I want to maximise the quality so I don't want to recompress the video in any way. At the risk of asking a really dumb question, will I get reliable playback from a truly "raw" 1080p24 BD rip played off a Firewire 400 drive, or will the data rate be too high?
 
That worked fine for me with a 2009 2.0 mini. I used a USB drive but had 4gb in my mini (now I'm running a 2010 mini with 8gb and the same USB drive).
 
You can get some specifics by digging in the Plex forums, but if I recall correctly, 2.0 GHz will work for most blu-rays. There are a few exceptions (Planet Earth I think is one) where playback can suffer due to the bitrate being too high or if the video uses Microsoft's VC-1 codec instead of h264 (the latter being pretty rare, but they're out there).
 
You can get some specifics by digging in the Plex forums, but if I recall correctly, 2.0 GHz will work for most blu-rays. There are a few exceptions (Planet Earth I think is one) where playback can suffer due to the bitrate being too high or if the video uses Microsoft's VC-1 codec instead of h264 (the latter being pretty rare, but they're out there).

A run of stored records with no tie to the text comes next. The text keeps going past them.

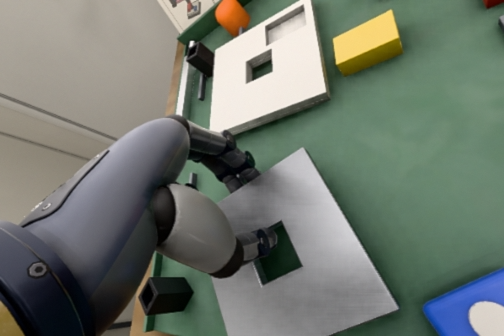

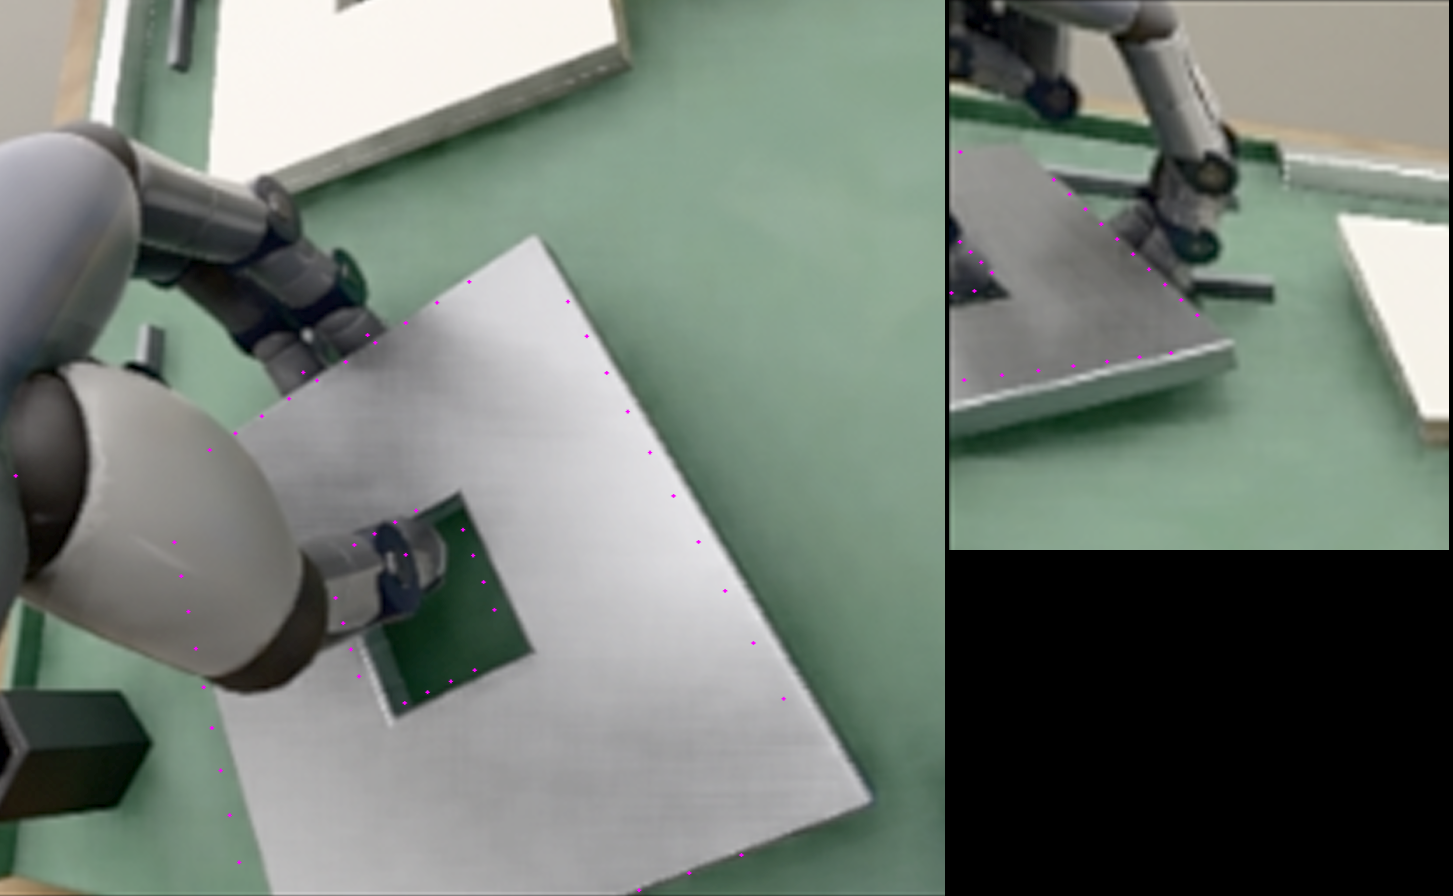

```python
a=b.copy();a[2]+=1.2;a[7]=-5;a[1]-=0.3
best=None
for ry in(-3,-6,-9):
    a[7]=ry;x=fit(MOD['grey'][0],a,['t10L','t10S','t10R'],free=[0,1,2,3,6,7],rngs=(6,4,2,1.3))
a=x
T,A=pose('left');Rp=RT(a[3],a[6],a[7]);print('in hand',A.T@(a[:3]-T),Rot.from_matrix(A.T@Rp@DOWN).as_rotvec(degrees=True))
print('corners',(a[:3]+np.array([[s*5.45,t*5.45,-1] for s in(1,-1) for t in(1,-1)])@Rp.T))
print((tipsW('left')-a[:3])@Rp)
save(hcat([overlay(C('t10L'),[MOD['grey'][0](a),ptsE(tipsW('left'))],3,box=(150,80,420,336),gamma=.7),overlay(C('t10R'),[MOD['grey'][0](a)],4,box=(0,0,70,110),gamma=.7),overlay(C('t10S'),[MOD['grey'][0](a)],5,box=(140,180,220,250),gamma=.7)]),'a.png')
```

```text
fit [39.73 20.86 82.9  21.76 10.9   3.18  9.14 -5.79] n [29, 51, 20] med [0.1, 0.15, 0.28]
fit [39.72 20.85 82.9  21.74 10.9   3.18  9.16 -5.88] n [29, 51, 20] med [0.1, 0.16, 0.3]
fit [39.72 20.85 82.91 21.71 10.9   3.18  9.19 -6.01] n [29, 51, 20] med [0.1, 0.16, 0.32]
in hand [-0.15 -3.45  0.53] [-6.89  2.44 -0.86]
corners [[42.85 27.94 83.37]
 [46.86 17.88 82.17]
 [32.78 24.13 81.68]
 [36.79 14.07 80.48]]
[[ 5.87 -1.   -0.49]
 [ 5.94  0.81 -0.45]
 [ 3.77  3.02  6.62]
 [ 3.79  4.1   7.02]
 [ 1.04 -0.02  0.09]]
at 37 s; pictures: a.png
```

hadn't heard about the VC-1 issue. Ive noticed a few blu rays not work on VLC in the past - is that because VLC doesn't support VC-1?
 
Thanks all. I'm pretty sure the mini's CPU is up to it (I can play other 1080p24 material on it without problem), I was mainly concerned that the necessary sustained transfer speed for a completely raw BD rip would have been too high for a FW400 drive to handle.
 
Cave Man is correct BD bitrate max out at 5Mbps+Audio, so FW400 is plenty fast
actually USB2.0 BD-ROM is more than enough to rip and play BD

Use Media-Info to find out the audio track format, it it's DTS-HD or TrueHD
then convert this to DTS-core or AC3 then remux it back using TsMuxER

Then you will not have problem of BD files

VLC will play VC-1, but not WVC-1. You need to installed this codec

Alternate solution:
Get a HD media player likes DUNE, TVIX Slim S1 (amazon) then you don have to worry about codecs or container...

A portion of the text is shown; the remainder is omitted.